The shortest wavelength of the Brackett series of a hydrogen-like atom (atomic number $= Z$) is the same as the shortest wavelength of the Balmer series of hydrogen atoms. The value of $Z$ is:
(A) $2$
(B) $3$
(C) $4$
(D) $6$

Answer 1

Hint
the value of the $Z$ can be determined by using the wave length formula of the atomic spectra.
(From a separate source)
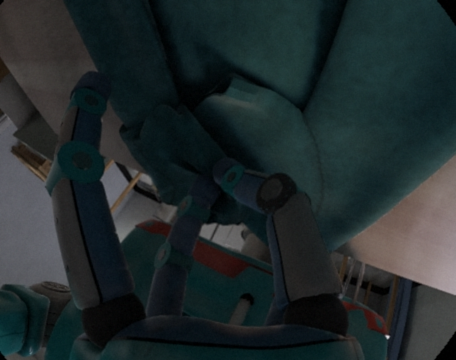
The equation of the wavelength of the brackett series of hydrogen is equated with the equation of the wavelength of the Balmer series, then the value of $Z$ can be determined.
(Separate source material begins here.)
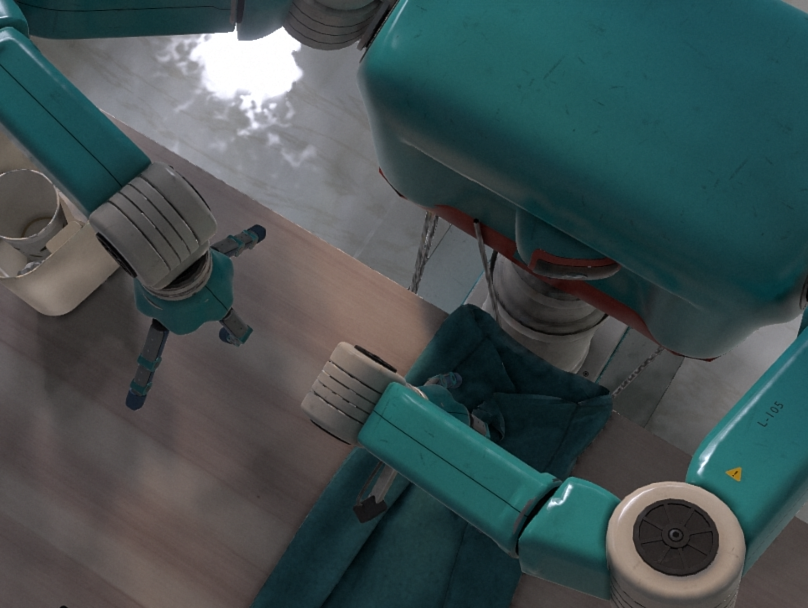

The wavelength formula for the Balmer series is given by,
$\Rightarrow \dfrac{1}{\lambda } = R\left( {\dfrac{1}{{n_1^2}} - \dfrac{1}{{n_2^2}}} \right)$
Where, $\lambda$ is the wavelength, $R$ is the Rydberg constant and $n$ is the number of spectrums.
The wavelength formula for the Bracket’s series is given by,
$\Rightarrow \dfrac{1}{\lambda } = R{Z^2}\left( {\dfrac{1}{{n_1^2}} - \dfrac{1}{{n_2^2}}} \right)$
Where, $\lambda$ is the wavelength, $R$ is the Rydberg’s constant, $Z$ is the atomic number and $n$ is the number of spectrums.
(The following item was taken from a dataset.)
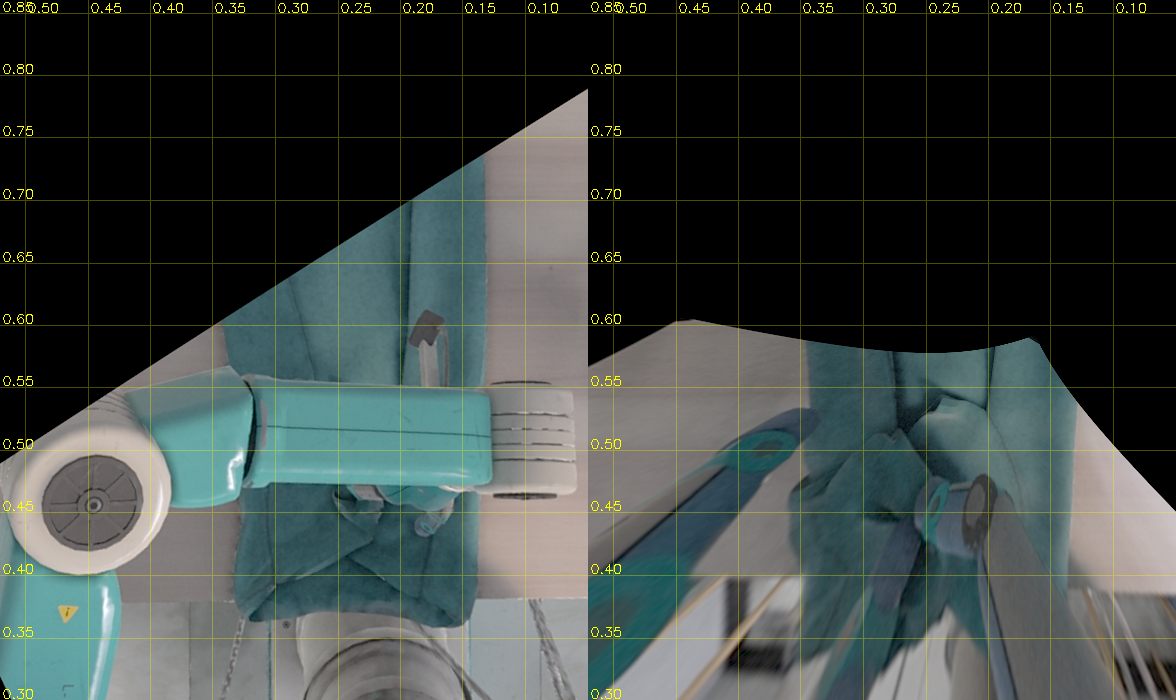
Complete step by step answer
Given that, The shortest wavelength so ${n_2} = 0$ for both the series.
The value of ${n_1}$ for the Balmer series is $2$
The value of ${n_1}$ for the Bracket series is $4$
By substituting the values of ${n_1}$ and ${n_2}$ in the Balmer series wavelength equation, then
$\Rightarrow \dfrac{1}{\lambda } = R\left( {\dfrac{1}{{{2^2}}} - \dfrac{1}{{{\infty ^2}}}} \right)$
On further simplification in the above equation, then
$\Rightarrow \dfrac{1}{\lambda } = R\left( {\dfrac{1}{4}} \right)\,....................\left( 1 \right)$
By substituting the values of ${n_1}$ and ${n_2}$ in the Bracket series wavelength equation, then
$\Rightarrow \dfrac{1}{\lambda } = {Z^2}R\left( {\dfrac{1}{{{4^2}}} - \dfrac{1}{{{\infty ^2}}}} \right)$
On further simplification in the above equation, then
$\Rightarrow \dfrac{1}{\lambda } = {Z^2}R\left( {\dfrac{1}{{16}}} \right)\,....................\left( 2 \right)$
By equating the equation (1) and equation (2), then
$\Rightarrow R\left( {\dfrac{1}{4}} \right) = {Z^2}R\left( {\dfrac{1}{{16}}} \right)$
By cancelling the same terms in the above equation, then
$\Rightarrow \dfrac{1}{4} = \dfrac{{{Z^2}}}{{16}}$
By rearranging the terms in the above equation, then
$\Rightarrow {Z^2} = \dfrac{{16}}{4}$
On dividing the above equation, then
$\Rightarrow {Z^2} = 4$
By taking square root on both sides, then
$\Rightarrow Z = 2$
Hence, the option (A) is the correct answer.

Note
In atomic spectra, there are a number of series available and each series have separate $n$ values. But the Rydberg’s constant value is the constant value which is common for all the atomic spectra series. The wavelength equation of the Balmer series and Bracket series is equated because in the question it is given that both are the same.